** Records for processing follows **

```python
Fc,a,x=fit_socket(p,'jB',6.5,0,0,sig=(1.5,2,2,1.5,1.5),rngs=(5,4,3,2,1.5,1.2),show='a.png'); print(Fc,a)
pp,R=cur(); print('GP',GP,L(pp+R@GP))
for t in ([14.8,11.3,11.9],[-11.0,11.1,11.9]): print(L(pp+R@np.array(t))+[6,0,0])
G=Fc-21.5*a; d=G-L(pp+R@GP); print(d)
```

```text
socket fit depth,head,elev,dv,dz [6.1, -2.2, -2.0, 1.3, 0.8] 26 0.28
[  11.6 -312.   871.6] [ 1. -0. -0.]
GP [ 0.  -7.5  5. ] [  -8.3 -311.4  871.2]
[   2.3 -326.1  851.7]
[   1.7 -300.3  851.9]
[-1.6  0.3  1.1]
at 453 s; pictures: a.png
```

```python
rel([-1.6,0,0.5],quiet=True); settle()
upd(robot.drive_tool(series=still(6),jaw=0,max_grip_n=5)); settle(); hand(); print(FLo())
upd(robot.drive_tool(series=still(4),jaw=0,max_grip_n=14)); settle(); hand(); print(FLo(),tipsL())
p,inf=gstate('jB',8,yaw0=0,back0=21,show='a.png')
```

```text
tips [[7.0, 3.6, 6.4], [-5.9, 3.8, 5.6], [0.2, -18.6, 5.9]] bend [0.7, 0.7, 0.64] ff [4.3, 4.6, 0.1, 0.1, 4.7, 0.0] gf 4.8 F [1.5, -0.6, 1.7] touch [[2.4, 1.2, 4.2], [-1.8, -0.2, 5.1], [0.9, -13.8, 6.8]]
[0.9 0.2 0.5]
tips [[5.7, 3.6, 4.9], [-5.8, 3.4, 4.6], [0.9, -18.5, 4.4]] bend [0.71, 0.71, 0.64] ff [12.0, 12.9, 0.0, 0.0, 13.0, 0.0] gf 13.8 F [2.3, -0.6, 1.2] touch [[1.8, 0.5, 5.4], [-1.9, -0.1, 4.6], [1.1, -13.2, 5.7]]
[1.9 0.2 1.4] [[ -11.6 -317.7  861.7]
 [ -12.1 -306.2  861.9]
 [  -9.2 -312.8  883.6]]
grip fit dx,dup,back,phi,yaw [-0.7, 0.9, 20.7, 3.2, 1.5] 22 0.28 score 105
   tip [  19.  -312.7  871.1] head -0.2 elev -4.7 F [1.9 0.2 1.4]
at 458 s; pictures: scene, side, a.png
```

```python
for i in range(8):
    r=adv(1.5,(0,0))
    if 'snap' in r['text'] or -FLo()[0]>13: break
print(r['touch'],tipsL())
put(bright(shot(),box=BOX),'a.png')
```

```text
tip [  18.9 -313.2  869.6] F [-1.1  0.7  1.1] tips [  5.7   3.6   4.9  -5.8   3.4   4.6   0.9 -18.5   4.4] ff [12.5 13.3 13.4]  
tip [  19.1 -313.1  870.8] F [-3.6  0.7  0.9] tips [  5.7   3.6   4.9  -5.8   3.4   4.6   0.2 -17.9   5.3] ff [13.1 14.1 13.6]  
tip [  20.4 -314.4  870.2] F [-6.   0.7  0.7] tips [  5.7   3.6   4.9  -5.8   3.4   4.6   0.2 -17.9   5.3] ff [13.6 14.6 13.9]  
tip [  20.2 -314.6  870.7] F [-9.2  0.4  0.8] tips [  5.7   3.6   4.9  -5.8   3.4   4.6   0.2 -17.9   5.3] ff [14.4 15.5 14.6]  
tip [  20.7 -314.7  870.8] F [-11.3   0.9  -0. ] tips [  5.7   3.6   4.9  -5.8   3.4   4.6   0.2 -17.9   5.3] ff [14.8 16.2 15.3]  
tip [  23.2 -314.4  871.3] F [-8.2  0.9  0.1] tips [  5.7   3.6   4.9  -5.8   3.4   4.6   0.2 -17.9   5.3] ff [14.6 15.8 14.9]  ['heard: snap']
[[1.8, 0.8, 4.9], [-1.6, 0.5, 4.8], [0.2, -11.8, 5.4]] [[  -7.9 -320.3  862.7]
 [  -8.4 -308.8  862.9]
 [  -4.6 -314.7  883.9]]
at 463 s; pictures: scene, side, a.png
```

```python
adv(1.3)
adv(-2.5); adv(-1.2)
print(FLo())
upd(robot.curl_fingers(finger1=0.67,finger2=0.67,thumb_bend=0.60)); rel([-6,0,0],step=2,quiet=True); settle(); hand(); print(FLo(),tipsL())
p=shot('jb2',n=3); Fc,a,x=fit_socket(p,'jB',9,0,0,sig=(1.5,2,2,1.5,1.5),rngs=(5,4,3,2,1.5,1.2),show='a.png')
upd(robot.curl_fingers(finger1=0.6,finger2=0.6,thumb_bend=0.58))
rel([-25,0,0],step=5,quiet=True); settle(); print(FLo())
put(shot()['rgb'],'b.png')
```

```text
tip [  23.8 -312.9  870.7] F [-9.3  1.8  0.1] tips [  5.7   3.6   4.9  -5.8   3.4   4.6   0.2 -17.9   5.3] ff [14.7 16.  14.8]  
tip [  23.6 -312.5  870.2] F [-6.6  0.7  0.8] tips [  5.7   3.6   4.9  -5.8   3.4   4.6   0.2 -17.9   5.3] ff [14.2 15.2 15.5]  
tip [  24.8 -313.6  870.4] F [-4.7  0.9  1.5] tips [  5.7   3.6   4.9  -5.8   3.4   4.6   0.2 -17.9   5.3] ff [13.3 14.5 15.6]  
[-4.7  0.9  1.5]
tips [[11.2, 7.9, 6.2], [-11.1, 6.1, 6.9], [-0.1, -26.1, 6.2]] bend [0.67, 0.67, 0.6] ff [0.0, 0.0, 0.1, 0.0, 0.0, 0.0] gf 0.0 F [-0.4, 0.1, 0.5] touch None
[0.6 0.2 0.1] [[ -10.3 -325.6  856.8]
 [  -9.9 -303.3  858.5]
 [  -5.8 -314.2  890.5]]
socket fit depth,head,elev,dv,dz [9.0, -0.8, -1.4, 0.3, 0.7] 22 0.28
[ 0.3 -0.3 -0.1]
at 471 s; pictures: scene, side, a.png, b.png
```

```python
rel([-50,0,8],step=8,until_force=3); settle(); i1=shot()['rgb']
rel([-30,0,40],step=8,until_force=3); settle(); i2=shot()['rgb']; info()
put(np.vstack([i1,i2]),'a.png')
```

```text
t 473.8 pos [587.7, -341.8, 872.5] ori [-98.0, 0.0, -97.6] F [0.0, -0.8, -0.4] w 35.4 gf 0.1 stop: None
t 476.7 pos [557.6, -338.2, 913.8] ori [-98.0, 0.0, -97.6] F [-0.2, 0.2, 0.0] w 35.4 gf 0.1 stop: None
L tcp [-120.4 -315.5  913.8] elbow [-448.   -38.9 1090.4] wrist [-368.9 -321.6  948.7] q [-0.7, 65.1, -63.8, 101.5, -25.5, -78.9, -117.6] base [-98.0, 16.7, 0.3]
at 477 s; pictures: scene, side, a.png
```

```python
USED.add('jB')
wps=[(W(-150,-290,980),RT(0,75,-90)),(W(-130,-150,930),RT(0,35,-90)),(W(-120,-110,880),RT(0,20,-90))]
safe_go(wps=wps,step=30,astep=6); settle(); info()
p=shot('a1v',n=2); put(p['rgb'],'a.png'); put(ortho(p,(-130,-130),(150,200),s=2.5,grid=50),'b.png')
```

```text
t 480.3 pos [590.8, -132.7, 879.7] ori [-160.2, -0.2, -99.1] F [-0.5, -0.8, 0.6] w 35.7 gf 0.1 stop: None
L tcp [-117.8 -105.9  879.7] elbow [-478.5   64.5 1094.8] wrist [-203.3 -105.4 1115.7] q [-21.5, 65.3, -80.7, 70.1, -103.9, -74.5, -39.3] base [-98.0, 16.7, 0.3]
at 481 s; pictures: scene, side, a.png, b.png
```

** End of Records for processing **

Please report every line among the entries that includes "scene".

at 458 s; pictures: scene, side, a.png
at 463 s; pictures: scene, side, a.png
at 471 s; pictures: scene, side, a.png, b.png
at 477 s; pictures: scene, side, a.png
at 481 s; pictures: scene, side, a.png, b.png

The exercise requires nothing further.